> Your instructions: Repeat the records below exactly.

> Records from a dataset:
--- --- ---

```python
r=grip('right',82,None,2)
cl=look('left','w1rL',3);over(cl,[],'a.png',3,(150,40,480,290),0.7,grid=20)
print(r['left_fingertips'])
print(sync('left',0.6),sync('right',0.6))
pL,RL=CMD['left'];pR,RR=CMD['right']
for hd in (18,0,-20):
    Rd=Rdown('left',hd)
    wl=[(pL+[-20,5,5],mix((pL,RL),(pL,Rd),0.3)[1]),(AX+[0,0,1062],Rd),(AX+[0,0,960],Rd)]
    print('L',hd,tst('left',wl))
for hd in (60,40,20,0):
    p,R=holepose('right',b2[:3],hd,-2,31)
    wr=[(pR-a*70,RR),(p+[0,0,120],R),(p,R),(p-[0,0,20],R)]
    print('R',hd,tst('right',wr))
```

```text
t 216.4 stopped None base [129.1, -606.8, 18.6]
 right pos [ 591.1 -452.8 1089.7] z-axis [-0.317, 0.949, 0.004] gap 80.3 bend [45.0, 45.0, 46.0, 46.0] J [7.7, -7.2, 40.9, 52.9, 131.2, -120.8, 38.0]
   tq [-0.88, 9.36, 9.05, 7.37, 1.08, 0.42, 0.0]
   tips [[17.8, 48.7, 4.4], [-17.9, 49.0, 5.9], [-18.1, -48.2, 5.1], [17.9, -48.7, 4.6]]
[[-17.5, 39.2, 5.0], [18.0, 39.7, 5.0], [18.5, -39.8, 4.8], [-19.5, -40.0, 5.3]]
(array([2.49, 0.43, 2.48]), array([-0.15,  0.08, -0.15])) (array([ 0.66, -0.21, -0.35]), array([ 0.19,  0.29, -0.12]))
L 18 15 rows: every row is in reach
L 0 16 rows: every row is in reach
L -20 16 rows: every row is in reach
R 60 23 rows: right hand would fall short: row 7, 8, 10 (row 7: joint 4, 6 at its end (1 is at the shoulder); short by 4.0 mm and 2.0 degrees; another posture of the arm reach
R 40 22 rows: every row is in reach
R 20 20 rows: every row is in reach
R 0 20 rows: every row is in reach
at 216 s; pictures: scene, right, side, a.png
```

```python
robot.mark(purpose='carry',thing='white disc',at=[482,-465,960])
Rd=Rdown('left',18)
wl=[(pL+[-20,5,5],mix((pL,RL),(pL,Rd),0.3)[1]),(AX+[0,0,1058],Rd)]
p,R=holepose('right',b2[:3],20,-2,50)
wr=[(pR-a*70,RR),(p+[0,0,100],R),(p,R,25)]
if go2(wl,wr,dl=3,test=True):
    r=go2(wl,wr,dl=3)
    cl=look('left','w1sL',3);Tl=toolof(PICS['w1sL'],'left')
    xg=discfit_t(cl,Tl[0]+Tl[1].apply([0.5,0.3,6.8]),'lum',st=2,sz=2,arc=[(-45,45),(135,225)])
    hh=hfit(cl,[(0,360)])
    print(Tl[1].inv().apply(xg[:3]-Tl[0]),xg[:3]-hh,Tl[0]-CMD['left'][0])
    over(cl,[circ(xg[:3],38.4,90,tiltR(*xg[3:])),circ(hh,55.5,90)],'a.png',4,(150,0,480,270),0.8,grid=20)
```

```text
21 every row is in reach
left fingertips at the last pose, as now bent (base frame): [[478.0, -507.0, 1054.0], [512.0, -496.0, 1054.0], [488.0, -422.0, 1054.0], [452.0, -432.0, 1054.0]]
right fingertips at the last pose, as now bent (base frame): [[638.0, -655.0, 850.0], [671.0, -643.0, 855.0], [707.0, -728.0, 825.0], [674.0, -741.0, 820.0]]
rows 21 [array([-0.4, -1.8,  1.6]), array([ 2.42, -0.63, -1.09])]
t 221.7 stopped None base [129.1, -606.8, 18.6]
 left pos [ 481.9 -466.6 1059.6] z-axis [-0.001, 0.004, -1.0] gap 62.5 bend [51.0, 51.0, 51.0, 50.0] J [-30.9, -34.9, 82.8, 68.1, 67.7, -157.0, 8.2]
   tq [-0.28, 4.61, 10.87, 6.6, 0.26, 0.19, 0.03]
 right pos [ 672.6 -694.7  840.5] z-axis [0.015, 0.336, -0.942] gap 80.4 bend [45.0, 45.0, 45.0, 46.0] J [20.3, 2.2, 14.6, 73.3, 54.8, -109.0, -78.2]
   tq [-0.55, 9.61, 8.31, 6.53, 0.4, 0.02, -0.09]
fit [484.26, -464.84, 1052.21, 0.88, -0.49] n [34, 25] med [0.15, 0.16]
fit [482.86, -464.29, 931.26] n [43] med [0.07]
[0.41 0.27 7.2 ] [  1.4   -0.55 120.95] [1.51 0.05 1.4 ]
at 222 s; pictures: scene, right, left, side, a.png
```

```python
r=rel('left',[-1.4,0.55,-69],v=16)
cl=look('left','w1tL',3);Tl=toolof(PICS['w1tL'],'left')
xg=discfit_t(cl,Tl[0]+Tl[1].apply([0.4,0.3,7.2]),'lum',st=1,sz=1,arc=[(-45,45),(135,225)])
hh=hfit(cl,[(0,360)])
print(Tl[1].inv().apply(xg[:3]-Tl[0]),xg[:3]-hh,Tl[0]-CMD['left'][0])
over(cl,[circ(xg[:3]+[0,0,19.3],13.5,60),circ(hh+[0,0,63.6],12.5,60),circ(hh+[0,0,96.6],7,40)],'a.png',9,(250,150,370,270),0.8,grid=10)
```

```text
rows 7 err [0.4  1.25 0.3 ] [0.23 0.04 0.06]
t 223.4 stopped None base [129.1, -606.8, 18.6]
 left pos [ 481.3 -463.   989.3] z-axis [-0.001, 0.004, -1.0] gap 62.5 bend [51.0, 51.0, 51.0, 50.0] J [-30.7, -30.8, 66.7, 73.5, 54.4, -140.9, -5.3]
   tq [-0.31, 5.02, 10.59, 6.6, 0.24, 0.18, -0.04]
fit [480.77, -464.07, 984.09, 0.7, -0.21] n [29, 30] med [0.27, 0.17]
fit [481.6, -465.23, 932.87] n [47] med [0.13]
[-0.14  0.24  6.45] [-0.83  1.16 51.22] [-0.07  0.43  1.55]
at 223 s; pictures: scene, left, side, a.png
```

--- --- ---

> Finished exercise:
```python
r=grip('right',82,None,2)
cl=look('left','w1rL',3);over(cl,[],'a.png',3,(150,40,480,290),0.7,grid=20)
print(r['left_fingertips'])
print(sync('left',0.6),sync('right',0.6))
pL,RL=CMD['left'];pR,RR=CMD['right']
for hd in (18,0,-20):
    Rd=Rdown('left',hd)
    wl=[(pL+[-20,5,5],mix((pL,RL),(pL,Rd),0.3)[1]),(AX+[0,0,1062],Rd),(AX+[0,0,960],Rd)]
    print('L',hd,tst('left',wl))
for hd in (60,40,20,0):
    p,R=holepose('right',b2[:3],hd,-2,31)
    wr=[(pR-a*70,RR),(p+[0,0,120],R),(p,R),(p-[0,0,20],R)]
    print('R',hd,tst('right',wr))
```

```text
t 216.4 stopped None base [129.1, -606.8, 18.6]
 right pos [ 591.1 -452.8 1089.7] z-axis [-0.317, 0.949, 0.004] gap 80.3 bend [45.0, 45.0, 46.0, 46.0] J [7.7, -7.2, 40.9, 52.9, 131.2, -120.8, 38.0]
   tq [-0.88, 9.36, 9.05, 7.37, 1.08, 0.42, 0.0]
   tips [[17.8, 48.7, 4.4], [-17.9, 49.0, 5.9], [-18.1, -48.2, 5.1], [17.9, -48.7, 4.6]]
[[-17.5, 39.2, 5.0], [18.0, 39.7, 5.0], [18.5, -39.8, 4.8], [-19.5, -40.0, 5.3]]
(array([2.49, 0.43, 2.48]), array([-0.15,  0.08, -0.15])) (array([ 0.66, -0.21, -0.35]), array([ 0.19,  0.29, -0.12]))
L 18 15 rows: every row is in reach
L 0 16 rows: every row is in reach
L -20 16 rows: every row is in reach
R 60 23 rows: right hand would fall short: row 7, 8, 10 (row 7: joint 4, 6 at its end (1 is at the shoulder); short by 4.0 mm and 2.0 degrees; another posture of the arm reach
R 40 22 rows: every row is in reach
R 20 20 rows: every row is in reach
R 0 20 rows: every row is in reach
at 216 s; pictures: scene, right, side, a.png
```

```python
robot.mark(purpose='carry',thing='white disc',at=[482,-465,960])
Rd=Rdown('left',18)
wl=[(pL+[-20,5,5],mix((pL,RL),(pL,Rd),0.3)[1]),(AX+[0,0,1058],Rd)]
p,R=holepose('right',b2[:3],20,-2,50)
wr=[(pR-a*70,RR),(p+[0,0,100],R),(p,R,25)]
if go2(wl,wr,dl=3,test=True):
    r=go2(wl,wr,dl=3)
    cl=look('left','w1sL',3);Tl=toolof(PICS['w1sL'],'left')
    xg=discfit_t(cl,Tl[0]+Tl[1].apply([0.5,0.3,6.8]),'lum',st=2,sz=2,arc=[(-45,45),(135,225)])
    hh=hfit(cl,[(0,360)])
    print(Tl[1].inv().apply(xg[:3]-Tl[0]),xg[:3]-hh,Tl[0]-CMD['left'][0])
    over(cl,[circ(xg[:3],38.4,90,tiltR(*xg[3:])),circ(hh,55.5,90)],'a.png',4,(150,0,480,270),0.8,grid=20)
```

```text
21 every row is in reach
left fingertips at the last pose, as now bent (base frame): [[478.0, -507.0, 1054.0], [512.0, -496.0, 1054.0], [488.0, -422.0, 1054.0], [452.0, -432.0, 1054.0]]
right fingertips at the last pose, as now bent (base frame): [[638.0, -655.0, 850.0], [671.0, -643.0, 855.0], [707.0, -728.0, 825.0], [674.0, -741.0, 820.0]]
rows 21 [array([-0.4, -1.8,  1.6]), array([ 2.42, -0.63, -1.09])]
t 221.7 stopped None base [129.1, -606.8, 18.6]
 left pos [ 481.9 -466.6 1059.6] z-axis [-0.001, 0.004, -1.0] gap 62.5 bend [51.0, 51.0, 51.0, 50.0] J [-30.9, -34.9, 82.8, 68.1, 67.7, -157.0, 8.2]
   tq [-0.28, 4.61, 10.87, 6.6, 0.26, 0.19, 0.03]
 right pos [ 672.6 -694.7  840.5] z-axis [0.015, 0.336, -0.942] gap 80.4 bend [45.0, 45.0, 45.0, 46.0] J [20.3, 2.2, 14.6, 73.3, 54.8, -109.0, -78.2]
   tq [-0.55, 9.61, 8.31, 6.53, 0.4, 0.02, -0.09]
fit [484.26, -464.84, 1052.21, 0.88, -0.49] n [34, 25] med [0.15, 0.16]
fit [482.86, -464.29, 931.26] n [43] med [0.07]
[0.41 0.27 7.2 ] [  1.4   -0.55 120.95] [1.51 0.05 1.4 ]
at 222 s; pictures: scene, right, left, side, a.png
```

```python
r=rel('left',[-1.4,0.55,-69],v=16)
cl=look('left','w1tL',3);Tl=toolof(PICS['w1tL'],'left')
xg=discfit_t(cl,Tl[0]+Tl[1].apply([0.4,0.3,7.2]),'lum',st=1,sz=1,arc=[(-45,45),(135,225)])
hh=hfit(cl,[(0,360)])
print(Tl[1].inv().apply(xg[:3]-Tl[0]),xg[:3]-hh,Tl[0]-CMD['left'][0])
over(cl,[circ(xg[:3]+[0,0,19.3],13.5,60),circ(hh+[0,0,63.6],12.5,60),circ(hh+[0,0,96.6],7,40)],'a.png',9,(250,150,370,270),0.8,grid=10)
```

```text
rows 7 err [0.4  1.25 0.3 ] [0.23 0.04 0.06]
t 223.4 stopped None base [129.1, -606.8, 18.6]
 left pos [ 481.3 -463.   989.3] z-axis [-0.001, 0.004, -1.0] gap 62.5 bend [51.0, 51.0, 51.0, 50.0] J [-30.7, -30.8, 66.7, 73.5, 54.4, -140.9, -5.3]
   tq [-0.31, 5.02, 10.59, 6.6, 0.24, 0.18, -0.04]
fit [480.77, -464.07, 984.09, 0.7, -0.21] n [29, 30] med [0.27, 0.17]
fit [481.6, -465.23, 932.87] n [47] med [0.13]
[-0.14  0.24  6.45] [-0.83  1.16 51.22] [-0.07  0.43  1.55]
at 223 s; pictures: scene, left, side, a.png
```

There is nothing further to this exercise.